Vortex Power Systems: generating clean energy from wasted heat
When we first met Neil Hawkes, Vortex’s CTO, at an industry event, we quickly got into a conversation about dust devils (well-formed and short-lived whirlwinds). Neil had this crazy idea that by using low-grade waste heat to recreate this natural phenomenon, it was possible to generate clean electricity. This was a concept Neil was working on together with Professor Richard Flay, from the University of Auckland.
We have to admit we thought the idea was slightly outrageous until we delved a little deeper to better understand the underlying science, the scale of the problem it could solve, and the super smart people behind the idea who could make it happen.
At the time, Neil and Richard weren’t looking for a huge capital investment- they wanted enough to prove the concept worked. Like all deep-tech innovations, there’s always a risk that the investment might not pay off, but it’s important to ask, ‘What if it does?’

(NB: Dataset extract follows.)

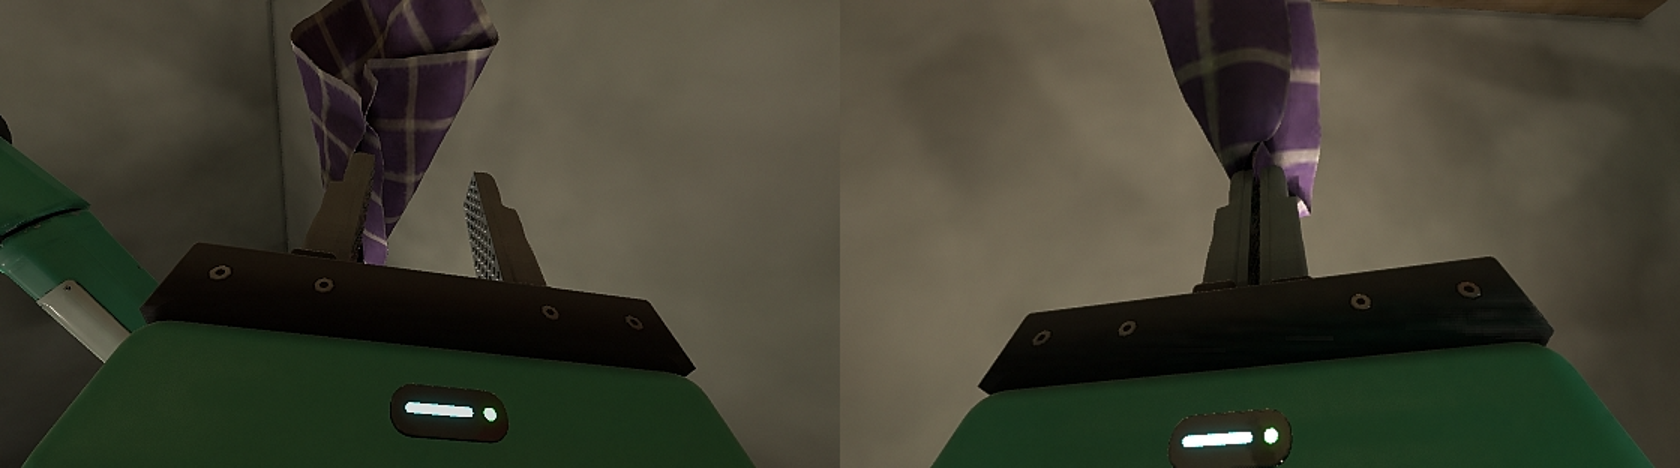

With Vortex, we knew there was an equal opportunity – it would either work or it wouldn’t. And if it works, then it has the potential to utilise a source of waste heat that is currently thrown away. Suffice it to say, we were interested enough in the technology, the global significance of the problem it could solve, and the talented team, to get involved.
Here’s why we invested in Vortex Power Systems (VPS).
The challenge:
Thermal processes are an inherent part of our industrial economy. From electricity to food production, these are processes used in a wide range of applications, and as our population grows, so does the demand for these processes.
As an example, the demand for electricity is set to double by 2050 to 60,000 Twh[1]. Currently, 80% of electricity is generated using fossil fuels, geothermal, and nuclear power. Similarly, industrial cases such as steel making, and concrete production are expected to increase. Underlying this demand is the rising global population and the increased industrialisation of emerging markets.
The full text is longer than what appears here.